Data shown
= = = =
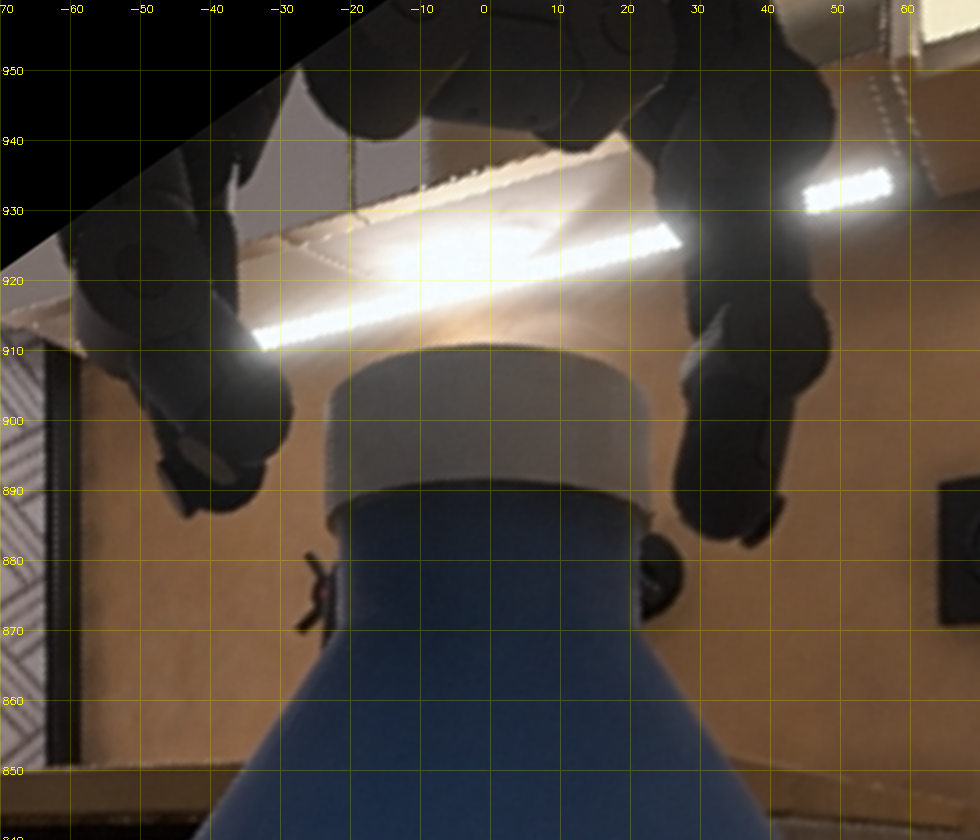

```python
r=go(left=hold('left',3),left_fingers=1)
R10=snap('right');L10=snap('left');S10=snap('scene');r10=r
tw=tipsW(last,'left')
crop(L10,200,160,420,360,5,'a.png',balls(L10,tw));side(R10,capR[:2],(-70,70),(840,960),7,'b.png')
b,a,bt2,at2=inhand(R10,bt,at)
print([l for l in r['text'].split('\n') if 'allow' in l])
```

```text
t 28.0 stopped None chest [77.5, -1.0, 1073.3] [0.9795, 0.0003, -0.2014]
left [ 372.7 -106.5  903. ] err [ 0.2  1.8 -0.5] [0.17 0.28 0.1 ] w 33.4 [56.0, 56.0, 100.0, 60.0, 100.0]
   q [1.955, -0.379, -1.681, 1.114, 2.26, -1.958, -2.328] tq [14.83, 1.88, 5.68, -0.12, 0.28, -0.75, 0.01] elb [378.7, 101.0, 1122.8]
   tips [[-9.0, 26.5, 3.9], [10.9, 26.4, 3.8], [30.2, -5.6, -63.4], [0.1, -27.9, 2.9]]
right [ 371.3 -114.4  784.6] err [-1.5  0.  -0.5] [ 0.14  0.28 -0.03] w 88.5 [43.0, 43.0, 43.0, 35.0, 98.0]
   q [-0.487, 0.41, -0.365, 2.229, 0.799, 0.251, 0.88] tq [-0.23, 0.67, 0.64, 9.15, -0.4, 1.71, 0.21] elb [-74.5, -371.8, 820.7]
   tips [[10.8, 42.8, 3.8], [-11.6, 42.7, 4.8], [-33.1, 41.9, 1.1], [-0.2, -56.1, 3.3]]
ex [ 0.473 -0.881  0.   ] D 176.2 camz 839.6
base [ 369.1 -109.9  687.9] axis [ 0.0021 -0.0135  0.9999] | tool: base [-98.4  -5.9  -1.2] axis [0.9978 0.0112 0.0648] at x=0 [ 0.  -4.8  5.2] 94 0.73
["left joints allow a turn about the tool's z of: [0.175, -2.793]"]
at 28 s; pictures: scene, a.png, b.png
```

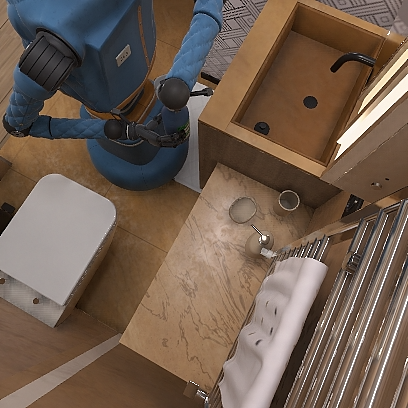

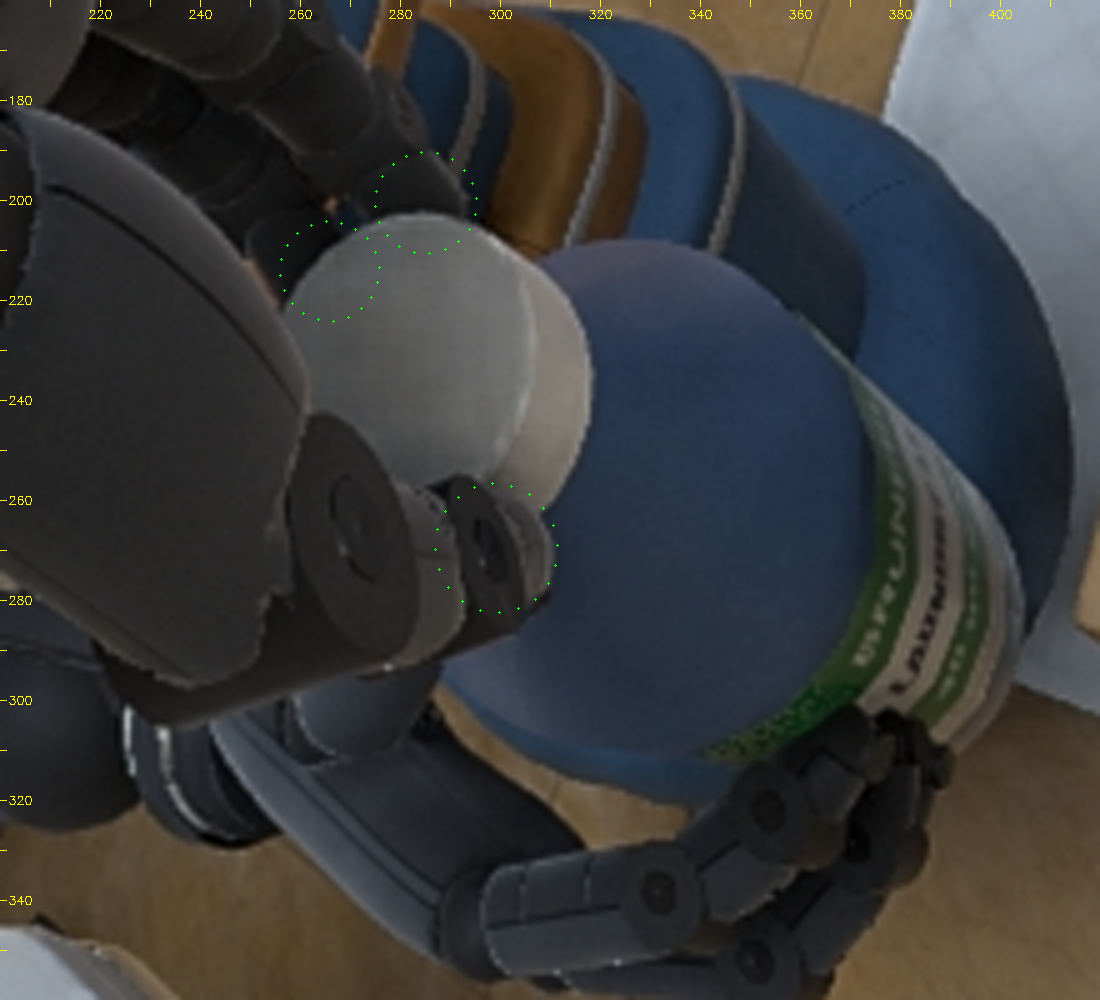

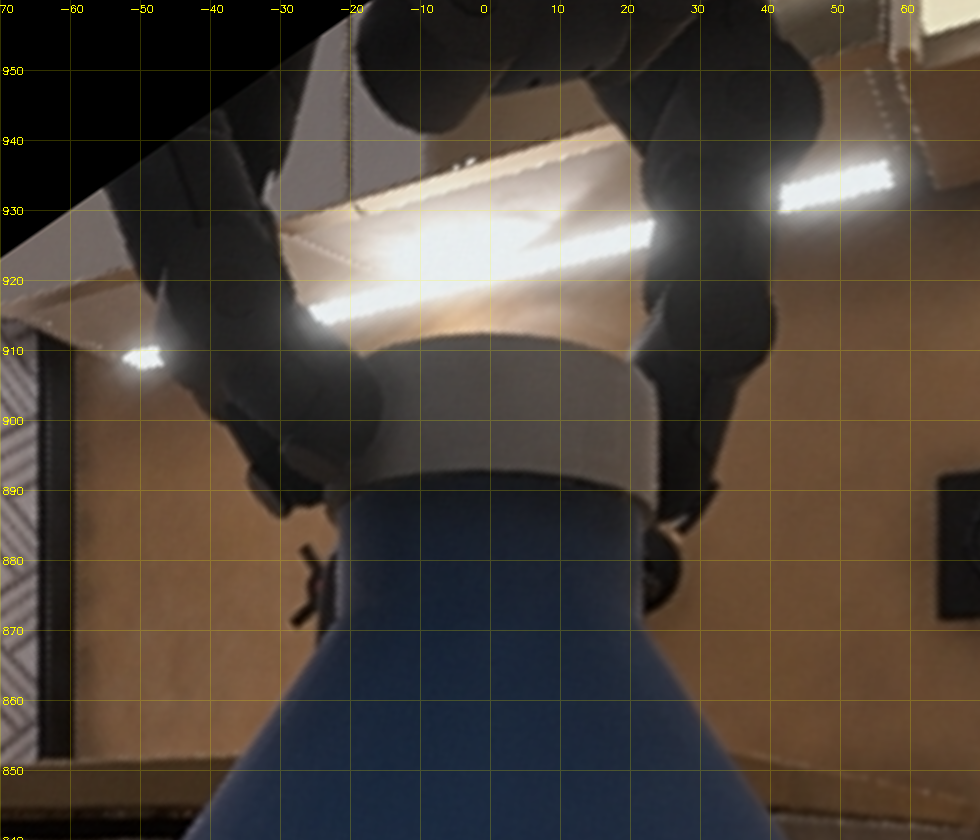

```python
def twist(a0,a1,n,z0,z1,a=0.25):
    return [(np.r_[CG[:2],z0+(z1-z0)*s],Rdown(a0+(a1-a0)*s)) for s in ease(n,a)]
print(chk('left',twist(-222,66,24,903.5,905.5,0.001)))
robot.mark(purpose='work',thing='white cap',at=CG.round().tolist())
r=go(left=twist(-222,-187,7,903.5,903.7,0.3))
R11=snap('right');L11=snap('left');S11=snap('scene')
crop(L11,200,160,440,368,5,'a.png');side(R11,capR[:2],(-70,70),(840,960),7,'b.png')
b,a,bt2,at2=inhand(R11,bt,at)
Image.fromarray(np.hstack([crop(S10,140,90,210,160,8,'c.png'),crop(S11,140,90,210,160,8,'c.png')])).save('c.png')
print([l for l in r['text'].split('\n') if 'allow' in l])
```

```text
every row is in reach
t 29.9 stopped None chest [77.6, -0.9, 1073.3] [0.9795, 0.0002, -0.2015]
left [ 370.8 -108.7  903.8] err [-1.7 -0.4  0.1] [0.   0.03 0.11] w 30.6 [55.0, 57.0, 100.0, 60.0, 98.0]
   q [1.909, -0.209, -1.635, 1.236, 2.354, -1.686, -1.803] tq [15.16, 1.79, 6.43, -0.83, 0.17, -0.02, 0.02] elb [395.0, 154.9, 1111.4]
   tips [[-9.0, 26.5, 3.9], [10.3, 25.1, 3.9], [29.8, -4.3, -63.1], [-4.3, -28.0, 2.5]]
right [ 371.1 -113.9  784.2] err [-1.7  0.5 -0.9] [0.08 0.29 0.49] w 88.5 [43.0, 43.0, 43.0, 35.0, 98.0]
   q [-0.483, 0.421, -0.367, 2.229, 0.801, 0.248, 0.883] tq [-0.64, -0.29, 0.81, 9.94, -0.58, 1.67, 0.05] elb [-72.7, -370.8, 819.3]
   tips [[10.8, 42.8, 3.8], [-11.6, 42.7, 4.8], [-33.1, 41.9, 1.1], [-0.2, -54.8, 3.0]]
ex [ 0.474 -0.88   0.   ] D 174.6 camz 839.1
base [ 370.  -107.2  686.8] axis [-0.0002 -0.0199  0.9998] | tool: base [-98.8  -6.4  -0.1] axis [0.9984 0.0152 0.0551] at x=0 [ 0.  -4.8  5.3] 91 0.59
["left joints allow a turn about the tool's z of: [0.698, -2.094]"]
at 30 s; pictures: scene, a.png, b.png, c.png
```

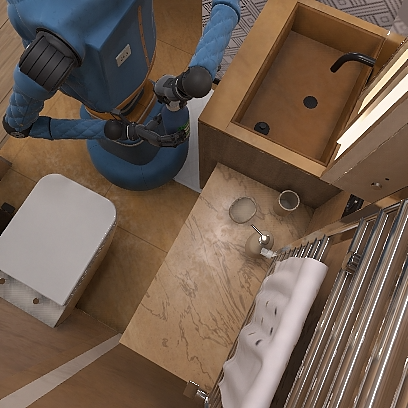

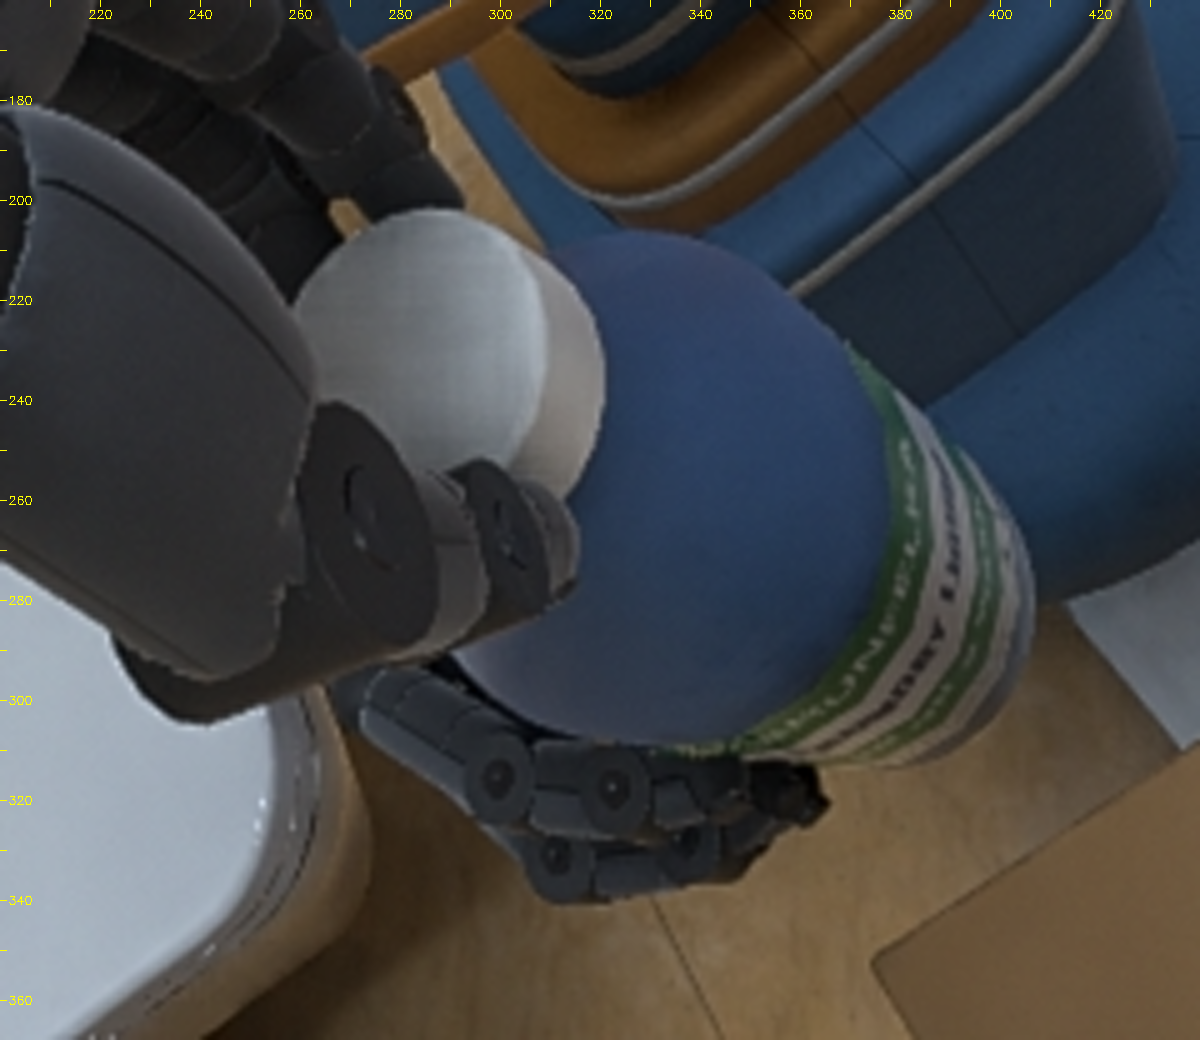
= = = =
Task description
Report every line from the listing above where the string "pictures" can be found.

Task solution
at 28 s; pictures: scene, a.png, b.png
at 30 s; pictures: scene, a.png, b.png, c.png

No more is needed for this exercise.